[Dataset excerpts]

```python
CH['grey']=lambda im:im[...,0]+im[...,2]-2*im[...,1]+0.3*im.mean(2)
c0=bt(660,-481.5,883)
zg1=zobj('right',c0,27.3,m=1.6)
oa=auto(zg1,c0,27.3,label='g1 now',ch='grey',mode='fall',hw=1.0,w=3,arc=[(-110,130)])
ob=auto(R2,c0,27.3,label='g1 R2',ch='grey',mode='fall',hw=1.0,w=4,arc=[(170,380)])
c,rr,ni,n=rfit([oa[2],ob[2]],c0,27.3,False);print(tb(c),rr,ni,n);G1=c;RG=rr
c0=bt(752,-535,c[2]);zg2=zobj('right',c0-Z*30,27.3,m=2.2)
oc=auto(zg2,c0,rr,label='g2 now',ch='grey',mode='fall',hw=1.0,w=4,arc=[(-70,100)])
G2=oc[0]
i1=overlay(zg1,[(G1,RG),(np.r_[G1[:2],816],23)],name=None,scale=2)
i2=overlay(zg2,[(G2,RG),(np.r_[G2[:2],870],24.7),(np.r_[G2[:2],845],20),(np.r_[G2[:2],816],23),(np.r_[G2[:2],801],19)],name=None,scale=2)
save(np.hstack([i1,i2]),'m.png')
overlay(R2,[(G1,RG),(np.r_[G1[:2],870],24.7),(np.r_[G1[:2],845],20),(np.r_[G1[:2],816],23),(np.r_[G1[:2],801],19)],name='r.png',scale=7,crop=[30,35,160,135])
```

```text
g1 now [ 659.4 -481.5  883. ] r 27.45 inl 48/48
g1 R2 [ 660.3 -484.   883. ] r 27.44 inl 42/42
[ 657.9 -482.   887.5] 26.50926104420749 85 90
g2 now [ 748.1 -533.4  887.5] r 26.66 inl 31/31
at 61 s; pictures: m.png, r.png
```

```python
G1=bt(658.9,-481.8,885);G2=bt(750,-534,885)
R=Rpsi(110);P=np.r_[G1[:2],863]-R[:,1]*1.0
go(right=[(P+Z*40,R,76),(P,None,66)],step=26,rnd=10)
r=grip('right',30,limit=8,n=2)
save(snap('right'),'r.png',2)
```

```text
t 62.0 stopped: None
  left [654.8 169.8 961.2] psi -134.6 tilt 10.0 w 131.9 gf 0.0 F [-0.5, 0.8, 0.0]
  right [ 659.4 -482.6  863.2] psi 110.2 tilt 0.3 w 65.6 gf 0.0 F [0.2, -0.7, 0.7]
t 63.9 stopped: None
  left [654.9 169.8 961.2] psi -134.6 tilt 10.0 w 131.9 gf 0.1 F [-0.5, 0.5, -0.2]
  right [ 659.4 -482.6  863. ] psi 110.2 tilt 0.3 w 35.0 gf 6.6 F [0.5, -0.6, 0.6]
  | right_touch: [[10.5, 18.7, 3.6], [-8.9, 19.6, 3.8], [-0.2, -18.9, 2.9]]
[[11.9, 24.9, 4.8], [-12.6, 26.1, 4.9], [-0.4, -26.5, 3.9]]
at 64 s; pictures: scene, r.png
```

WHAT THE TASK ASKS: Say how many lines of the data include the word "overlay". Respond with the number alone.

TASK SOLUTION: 3